Goku frowned."King Kai always had a bizarre sense of humor."

"So what happened to the real tape I wonder?" Trunks asked.

Piccolo folded his arms. "Knowing King Kai's jokes, there probably isn't one...this was planned from the beginning!"

Bulma turned off the machine. "What a shame...those two old guys tried really hard to entertain us."
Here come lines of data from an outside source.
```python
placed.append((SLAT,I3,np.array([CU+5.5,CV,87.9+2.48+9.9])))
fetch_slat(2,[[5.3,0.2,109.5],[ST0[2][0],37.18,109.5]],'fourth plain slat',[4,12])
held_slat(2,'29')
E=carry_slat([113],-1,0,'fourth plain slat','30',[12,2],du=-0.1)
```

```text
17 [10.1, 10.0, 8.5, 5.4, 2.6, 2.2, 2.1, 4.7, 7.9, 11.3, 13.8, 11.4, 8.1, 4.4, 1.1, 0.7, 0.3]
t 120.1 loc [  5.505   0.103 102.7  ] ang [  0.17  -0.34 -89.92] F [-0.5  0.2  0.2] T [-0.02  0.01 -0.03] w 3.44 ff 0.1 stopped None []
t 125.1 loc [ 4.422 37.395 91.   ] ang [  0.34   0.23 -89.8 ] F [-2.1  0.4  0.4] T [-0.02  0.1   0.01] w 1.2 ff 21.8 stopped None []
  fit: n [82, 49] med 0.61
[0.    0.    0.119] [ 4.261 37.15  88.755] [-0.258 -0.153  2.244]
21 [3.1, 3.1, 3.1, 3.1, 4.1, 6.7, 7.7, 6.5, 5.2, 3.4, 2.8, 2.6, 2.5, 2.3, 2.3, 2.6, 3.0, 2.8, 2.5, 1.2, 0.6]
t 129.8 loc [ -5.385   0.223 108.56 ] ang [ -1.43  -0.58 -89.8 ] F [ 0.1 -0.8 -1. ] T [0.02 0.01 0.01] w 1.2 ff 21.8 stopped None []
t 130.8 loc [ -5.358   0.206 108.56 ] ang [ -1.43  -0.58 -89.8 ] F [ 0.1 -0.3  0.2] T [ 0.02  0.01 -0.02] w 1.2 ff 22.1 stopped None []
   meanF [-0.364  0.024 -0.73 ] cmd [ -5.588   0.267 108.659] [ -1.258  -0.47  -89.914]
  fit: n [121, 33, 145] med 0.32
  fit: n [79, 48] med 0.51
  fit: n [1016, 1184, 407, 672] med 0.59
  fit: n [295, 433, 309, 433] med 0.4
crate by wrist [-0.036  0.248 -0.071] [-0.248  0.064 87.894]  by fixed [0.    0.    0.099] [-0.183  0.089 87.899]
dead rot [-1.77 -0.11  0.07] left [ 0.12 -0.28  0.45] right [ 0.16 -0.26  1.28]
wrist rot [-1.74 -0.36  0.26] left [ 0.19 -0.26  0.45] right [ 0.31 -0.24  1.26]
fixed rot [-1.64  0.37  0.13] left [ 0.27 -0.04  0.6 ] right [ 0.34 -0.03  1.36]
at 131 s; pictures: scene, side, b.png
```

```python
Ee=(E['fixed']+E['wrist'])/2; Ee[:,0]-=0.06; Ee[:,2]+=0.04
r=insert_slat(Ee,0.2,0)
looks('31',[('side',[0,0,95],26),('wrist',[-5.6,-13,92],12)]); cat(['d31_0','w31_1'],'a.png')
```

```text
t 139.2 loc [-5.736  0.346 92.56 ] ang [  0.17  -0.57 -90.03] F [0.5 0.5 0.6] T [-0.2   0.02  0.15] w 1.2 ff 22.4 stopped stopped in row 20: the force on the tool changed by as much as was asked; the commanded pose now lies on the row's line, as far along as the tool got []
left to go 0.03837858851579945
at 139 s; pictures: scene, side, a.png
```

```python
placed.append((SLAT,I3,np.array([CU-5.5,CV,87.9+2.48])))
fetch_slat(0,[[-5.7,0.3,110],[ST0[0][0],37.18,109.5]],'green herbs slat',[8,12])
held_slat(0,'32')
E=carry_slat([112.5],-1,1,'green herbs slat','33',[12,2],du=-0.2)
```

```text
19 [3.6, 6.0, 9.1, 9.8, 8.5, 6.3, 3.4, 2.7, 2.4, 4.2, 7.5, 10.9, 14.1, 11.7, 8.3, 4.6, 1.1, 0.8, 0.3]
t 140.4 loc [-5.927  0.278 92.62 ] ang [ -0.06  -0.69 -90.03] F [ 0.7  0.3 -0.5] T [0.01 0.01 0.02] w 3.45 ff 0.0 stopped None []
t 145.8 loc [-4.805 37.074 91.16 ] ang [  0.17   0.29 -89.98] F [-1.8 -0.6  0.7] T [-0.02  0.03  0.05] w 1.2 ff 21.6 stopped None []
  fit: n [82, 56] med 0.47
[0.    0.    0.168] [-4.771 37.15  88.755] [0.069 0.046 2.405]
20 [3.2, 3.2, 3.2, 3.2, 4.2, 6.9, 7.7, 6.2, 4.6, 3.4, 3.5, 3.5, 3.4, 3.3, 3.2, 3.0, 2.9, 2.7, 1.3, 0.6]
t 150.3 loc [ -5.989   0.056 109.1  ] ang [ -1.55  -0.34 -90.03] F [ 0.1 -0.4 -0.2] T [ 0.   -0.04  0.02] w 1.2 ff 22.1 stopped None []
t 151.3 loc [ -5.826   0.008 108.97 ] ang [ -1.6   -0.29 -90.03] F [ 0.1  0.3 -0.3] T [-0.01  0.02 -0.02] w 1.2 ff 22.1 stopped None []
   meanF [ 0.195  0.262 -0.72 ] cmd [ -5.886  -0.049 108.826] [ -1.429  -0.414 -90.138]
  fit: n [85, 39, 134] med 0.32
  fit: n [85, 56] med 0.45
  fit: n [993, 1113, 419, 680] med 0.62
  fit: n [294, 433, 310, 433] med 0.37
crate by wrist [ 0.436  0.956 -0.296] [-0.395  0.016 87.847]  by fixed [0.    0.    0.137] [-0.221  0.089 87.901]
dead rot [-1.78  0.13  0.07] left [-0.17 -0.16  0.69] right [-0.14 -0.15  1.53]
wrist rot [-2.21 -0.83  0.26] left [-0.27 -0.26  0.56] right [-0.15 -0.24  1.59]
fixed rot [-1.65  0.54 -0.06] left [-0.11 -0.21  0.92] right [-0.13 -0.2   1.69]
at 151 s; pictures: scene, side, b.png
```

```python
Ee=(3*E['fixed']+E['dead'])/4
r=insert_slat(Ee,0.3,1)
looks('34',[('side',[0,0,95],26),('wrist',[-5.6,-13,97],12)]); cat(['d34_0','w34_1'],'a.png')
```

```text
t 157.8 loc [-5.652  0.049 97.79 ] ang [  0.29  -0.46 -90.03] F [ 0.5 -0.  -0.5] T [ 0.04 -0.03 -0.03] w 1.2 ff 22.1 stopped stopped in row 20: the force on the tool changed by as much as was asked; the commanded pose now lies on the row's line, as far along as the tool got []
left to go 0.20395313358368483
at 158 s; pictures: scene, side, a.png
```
Tien glared at her. _Airheaded ass._

"A truly disgusting display" Vegeta commented, frowning. "Crinklecooty?!"

"Lovechunk. Cuddlewunks?" Krillen shivered.

Tien made a face. "Poopy."

Goku scratched his head. "Snucklepoo? What the hell is that?!"

Yamcha held his nose. "Purple mound of plumpness."

Gohan stuck out his tongue. "Studmuffins?"

Bulma rolled her eyes. "Lovely Pile of Fat?"

Trunks shuddered. "Bloated ass. How romantic."

"Who does their dialogue, anyway?" Krillen wanted to know. "Talk about a total grossout!"

Vegeta stood to leave. "Thank you all for a wretched afternoon!"

"What a waste of good food" Goku commented.

Gohan gawked at him. "Dad, what are you talking about?"

"Popo's an eggplant. When he exploded you'd think Kami would make a salad or goulash out of him or something. Besides, it wouldn't hurt. Popo always grows another body."

There was a resounding crash as everyone fainted...

(High above, King Kai slipped on his spandex g-string and leather hood. Popo and Kami had invited him to booty call...)

THE END???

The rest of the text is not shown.